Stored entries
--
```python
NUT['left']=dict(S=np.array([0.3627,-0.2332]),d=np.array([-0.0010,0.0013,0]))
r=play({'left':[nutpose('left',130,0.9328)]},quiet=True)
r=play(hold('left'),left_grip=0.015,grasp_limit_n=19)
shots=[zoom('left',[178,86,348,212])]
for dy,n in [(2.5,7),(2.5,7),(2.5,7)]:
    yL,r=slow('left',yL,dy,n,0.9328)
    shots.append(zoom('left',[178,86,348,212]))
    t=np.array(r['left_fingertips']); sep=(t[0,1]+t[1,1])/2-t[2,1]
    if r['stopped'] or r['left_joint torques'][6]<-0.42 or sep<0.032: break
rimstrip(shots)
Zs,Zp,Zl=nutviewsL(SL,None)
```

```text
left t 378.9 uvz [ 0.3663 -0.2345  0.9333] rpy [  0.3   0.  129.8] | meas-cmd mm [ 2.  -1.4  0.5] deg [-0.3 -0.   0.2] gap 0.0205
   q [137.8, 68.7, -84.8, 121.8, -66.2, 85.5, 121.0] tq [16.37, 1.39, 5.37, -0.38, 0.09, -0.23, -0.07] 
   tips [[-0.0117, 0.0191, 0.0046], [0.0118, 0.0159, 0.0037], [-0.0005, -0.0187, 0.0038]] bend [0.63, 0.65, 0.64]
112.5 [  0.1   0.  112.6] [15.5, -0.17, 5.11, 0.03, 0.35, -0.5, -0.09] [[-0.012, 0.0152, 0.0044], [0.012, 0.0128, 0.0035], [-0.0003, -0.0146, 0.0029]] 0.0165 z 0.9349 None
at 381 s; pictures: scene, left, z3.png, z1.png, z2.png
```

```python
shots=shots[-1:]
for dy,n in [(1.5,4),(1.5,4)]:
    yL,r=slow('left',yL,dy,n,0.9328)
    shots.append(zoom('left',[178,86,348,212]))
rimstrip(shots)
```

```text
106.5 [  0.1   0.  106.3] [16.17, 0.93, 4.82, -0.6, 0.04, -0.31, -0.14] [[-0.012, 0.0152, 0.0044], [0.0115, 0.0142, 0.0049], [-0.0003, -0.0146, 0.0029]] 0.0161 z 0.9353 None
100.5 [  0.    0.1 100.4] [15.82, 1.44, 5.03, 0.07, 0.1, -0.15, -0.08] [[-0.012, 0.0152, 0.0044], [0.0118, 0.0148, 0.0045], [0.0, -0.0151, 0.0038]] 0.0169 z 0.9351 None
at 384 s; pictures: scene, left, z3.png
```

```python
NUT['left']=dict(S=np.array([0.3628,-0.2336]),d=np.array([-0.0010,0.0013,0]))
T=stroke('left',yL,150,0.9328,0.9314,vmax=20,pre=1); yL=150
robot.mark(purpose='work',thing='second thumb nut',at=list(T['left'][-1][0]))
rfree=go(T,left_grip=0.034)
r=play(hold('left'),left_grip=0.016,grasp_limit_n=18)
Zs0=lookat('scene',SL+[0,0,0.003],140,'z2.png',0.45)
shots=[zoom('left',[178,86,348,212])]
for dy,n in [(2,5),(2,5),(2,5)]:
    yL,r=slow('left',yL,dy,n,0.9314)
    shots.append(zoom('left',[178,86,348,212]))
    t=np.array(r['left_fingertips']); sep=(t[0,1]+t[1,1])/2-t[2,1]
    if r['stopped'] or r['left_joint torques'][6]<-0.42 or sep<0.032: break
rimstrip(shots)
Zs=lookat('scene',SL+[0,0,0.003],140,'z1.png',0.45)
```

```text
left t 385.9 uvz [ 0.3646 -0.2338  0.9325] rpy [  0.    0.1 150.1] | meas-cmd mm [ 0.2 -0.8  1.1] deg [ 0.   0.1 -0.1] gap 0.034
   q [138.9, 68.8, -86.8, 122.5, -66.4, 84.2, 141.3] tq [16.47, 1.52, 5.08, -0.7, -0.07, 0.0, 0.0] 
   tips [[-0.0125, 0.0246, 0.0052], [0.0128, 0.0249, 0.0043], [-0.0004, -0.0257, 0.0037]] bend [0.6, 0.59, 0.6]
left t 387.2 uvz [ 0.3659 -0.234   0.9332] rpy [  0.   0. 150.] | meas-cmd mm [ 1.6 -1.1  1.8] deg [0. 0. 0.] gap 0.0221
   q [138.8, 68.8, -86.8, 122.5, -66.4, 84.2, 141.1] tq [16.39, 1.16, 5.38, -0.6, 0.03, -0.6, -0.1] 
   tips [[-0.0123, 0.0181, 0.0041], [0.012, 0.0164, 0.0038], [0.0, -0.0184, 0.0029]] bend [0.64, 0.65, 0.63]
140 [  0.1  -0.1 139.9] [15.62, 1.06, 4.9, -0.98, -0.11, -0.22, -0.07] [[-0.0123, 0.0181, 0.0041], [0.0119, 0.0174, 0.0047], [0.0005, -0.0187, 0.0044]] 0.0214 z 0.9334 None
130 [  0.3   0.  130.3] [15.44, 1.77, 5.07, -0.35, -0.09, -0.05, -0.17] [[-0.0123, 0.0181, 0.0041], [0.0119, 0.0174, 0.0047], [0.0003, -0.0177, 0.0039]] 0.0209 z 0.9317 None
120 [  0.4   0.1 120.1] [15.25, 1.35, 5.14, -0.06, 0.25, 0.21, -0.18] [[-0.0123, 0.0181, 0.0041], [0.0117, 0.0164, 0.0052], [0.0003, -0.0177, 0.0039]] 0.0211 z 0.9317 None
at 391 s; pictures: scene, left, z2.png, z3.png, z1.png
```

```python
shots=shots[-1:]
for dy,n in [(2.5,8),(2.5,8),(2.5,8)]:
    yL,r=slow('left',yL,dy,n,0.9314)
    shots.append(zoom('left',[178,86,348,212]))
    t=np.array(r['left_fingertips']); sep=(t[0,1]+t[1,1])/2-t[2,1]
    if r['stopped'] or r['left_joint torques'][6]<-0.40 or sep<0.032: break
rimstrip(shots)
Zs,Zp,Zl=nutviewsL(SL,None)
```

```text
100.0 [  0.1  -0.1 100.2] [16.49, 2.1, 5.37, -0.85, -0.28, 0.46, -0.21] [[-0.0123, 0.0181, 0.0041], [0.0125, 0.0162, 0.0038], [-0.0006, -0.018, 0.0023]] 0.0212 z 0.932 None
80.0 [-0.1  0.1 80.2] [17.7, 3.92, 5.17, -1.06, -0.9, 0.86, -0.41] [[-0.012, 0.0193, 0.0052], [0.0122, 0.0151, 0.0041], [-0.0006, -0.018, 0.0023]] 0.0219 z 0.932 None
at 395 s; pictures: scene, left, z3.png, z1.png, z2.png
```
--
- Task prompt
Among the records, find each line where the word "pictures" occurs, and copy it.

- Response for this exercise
at 381 s; pictures: scene, left, z3.png, z1.png, z2.png
at 384 s; pictures: scene, left, z3.png
at 391 s; pictures: scene, left, z2.png, z3.png, z1.png
at 395 s; pictures: scene, left, z3.png, z1.png, z2.png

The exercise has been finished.